Мальчик послушно подставил нос-пуговку и стал изо всех сил дудеть, словно от этого его старания зависел ответ незнакомого дяди. Полные ожидания глаза в мокрых стрелах ресниц, неотрывно смотрели в лицо Антона.

– Ты мой папа? – настойчиво повторил мальчик, не выпуская из рук помятой штанины.

– Нет, я не твой папа, – мягко ответил мужчина, осторожно разнимая пальчики и беря детские ладошки в свои руки, – но я твой друг.

– А где мой папа? – не отставал он.

– Этого я не знаю, – честно признался Рубин и погладил малыша по мягкой головке. – Тебя как зовут?

– Мирон.

– Мирон?! – Антон широко улыбнулся. – Так это ты поёшь «Ясочку»?

– Я! – обрадовался ребёнок и, не дожидаясь уговоров, громко запел:


Ясочка милая, ясочка славная,

Ясочка, радость моя.

Если б ты знала, моя ненаглядная,

Грустно мне так без тебя.


Мальчуган не выговаривал половины букв, но мелодию выводил так чисто и звонко, что у Антона защемило сердце. А может оно защемило от того, как старался малыш понравиться, как хотел произвести впечатление на незнакомого дядю, который вдруг – о, чудо! – согласится стать его папой.


Утром проснусь, не успею опомниться —

Первая мысль о тебе:

Где ж моя ясочка? Любит ли, помнит ли

Друга в далёкой земле?


Антон дослушал песню до конца и вежливо похлопал в ладоши, когда Мирон поклонился.

– Кто ж тебя научил петь эту песню? – спросил он ребёнка.

– Баба Аня.

– А где же она?

– На небке.

Рубин прикусил губу. А к ним уже спешила, переваливаясь, как утка, Надежда Петровна:

– Ах, вот ты где, Мирон! Нельзя уходить с площадки без спросу. Ты что дядю не отпускаешь? Дяде по делам надо, – она взяла его за руку и повела к другим детям.

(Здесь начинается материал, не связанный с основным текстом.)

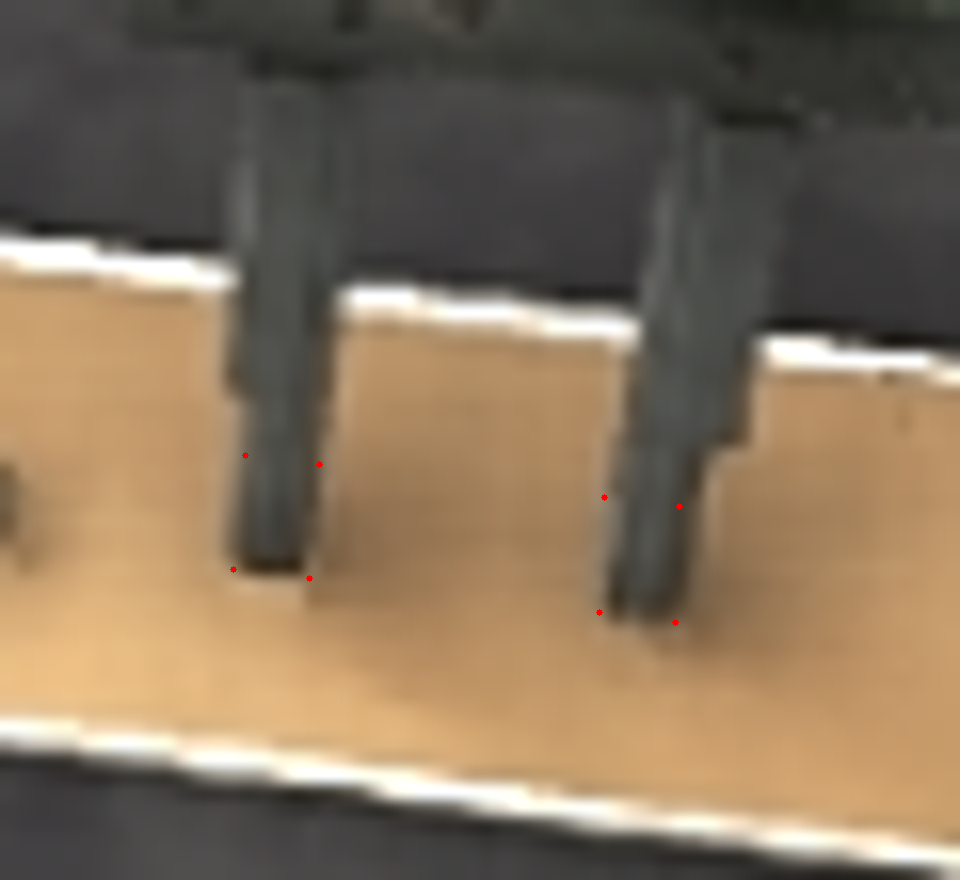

– Ты придёшь ещё? – обернулся мальчик. – Ты ведь мой друг – а друзья всегда ходят в гости. Я в мультике видел.

– Приду, Мирон, – пообещал Рубин и, отвернувшись, быстро зашагал к корпусу.

Смутная мысль, зародившаяся ещё в машине, когда он слушал рассказ волонтёра, благодаря Мирону окрепла, обрела ясность и оформилась в решение. Антон разыскал кабинет заведующей и сел напротив маленькой сухой женщины в белом халате.

– Я, к сожалению, не могу назвать вам своего имени, но хочу сделать пожертвование, – заявил он без предисловий. – Видите ли, с Чернавском меня связывают непростые отношения. Но дети есть дети. Они нуждаются в заботе, в том числе материальной. Уверяю вас, деньги, которые я хочу передать интернату, заработаны честным трудом, не обагрены кровью и не замешаны ни в каких преступных махинациях. Надеюсь, в скором времени смогу представиться вам по полной форме и помощь буду оказывать не только финансовую.

Выслушав речь – самую невероятную из тех, что приходилось ей слышать за двадцать три года работы в интернате, – женщина первым делом попросила:

– Покажите, пожалуйста, ваши руки.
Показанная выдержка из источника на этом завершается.